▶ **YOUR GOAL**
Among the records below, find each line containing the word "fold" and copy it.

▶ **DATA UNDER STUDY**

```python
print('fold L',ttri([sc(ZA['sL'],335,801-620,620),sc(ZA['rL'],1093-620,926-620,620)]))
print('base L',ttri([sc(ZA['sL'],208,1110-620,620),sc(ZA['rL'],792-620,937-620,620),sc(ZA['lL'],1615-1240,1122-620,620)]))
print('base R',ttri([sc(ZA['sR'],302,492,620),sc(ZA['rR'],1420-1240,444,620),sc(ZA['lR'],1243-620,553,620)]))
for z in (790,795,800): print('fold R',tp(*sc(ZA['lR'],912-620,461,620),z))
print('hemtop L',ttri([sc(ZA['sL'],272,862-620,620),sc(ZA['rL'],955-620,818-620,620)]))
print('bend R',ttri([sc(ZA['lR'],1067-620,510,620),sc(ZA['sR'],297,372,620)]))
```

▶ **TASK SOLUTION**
print('fold L',ttri([sc(ZA['sL'],335,801-620,620),sc(ZA['rL'],1093-620,926-620,620)]))
for z in (790,795,800): print('fold R',tp(*sc(ZA['lR'],912-620,461,620),z))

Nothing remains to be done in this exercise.